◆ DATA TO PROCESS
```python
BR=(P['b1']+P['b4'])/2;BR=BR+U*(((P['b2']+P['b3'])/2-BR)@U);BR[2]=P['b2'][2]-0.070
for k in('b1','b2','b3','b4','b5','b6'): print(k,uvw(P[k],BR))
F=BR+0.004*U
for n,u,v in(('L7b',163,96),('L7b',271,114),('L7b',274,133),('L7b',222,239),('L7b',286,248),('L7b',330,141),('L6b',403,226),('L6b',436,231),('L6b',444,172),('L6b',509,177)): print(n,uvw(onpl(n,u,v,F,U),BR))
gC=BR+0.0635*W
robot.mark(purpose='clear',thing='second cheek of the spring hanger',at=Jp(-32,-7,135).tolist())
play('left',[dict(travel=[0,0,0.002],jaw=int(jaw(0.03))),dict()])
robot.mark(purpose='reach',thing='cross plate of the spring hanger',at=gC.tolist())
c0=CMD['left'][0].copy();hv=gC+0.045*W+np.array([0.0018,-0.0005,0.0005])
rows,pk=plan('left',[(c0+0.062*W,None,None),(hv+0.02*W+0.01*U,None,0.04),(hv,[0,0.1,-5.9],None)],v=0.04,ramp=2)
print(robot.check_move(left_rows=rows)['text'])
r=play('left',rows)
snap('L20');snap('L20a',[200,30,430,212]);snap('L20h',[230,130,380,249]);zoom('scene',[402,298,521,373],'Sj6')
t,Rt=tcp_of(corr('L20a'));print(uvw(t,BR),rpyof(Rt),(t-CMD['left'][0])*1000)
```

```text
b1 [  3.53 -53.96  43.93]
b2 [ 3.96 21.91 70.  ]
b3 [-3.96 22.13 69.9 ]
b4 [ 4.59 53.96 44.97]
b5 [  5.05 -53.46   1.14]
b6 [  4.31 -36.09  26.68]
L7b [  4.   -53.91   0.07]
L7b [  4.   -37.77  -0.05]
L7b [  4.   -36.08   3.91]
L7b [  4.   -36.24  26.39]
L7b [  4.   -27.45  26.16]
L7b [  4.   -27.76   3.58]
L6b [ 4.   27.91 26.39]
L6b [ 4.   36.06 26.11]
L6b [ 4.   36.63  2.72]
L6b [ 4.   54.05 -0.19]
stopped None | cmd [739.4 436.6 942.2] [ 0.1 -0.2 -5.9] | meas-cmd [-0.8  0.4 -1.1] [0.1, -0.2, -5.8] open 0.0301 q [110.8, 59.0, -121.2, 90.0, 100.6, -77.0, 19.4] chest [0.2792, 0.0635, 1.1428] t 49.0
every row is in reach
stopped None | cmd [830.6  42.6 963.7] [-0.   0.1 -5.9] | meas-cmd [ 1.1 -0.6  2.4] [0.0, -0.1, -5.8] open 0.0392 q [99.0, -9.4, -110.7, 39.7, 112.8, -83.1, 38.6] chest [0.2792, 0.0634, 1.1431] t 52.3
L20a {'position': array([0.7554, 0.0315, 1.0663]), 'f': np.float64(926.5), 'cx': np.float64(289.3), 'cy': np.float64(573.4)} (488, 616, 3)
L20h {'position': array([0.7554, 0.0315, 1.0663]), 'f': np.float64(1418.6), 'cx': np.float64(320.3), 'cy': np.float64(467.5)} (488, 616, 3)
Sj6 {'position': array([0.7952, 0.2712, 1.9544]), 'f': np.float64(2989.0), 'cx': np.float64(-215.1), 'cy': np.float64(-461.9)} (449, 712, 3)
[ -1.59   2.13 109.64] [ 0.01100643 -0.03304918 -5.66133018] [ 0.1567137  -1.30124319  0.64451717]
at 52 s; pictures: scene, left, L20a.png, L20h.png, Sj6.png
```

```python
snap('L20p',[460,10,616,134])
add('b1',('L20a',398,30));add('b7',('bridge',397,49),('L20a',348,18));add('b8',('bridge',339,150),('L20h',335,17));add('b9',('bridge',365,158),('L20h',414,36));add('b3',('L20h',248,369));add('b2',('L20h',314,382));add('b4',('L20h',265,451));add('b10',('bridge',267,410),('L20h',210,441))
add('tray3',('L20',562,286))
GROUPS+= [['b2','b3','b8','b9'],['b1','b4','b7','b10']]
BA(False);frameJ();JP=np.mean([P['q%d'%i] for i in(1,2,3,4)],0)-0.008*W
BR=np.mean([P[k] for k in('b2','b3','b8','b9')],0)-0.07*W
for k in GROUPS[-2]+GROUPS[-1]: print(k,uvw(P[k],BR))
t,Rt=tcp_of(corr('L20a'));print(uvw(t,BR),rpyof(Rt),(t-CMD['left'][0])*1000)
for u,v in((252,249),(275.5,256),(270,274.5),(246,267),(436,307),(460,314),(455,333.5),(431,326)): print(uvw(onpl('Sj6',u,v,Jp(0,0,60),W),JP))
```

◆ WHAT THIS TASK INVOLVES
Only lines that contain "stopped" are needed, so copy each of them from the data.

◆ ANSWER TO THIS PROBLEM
stopped None | cmd [739.4 436.6 942.2] [ 0.1 -0.2 -5.9] | meas-cmd [-0.8  0.4 -1.1] [0.1, -0.2, -5.8] open 0.0301 q [110.8, 59.0, -121.2, 90.0, 100.6, -77.0, 19.4] chest [0.2792, 0.0635, 1.1428] t 49.0
stopped None | cmd [830.6  42.6 963.7] [-0.   0.1 -5.9] | meas-cmd [ 1.1 -0.6  2.4] [0.0, -0.1, -5.8] open 0.0392 q [99.0, -9.4, -110.7, 39.7, 112.8, -83.1, 38.6] chest [0.2792, 0.0634, 1.1431] t 52.3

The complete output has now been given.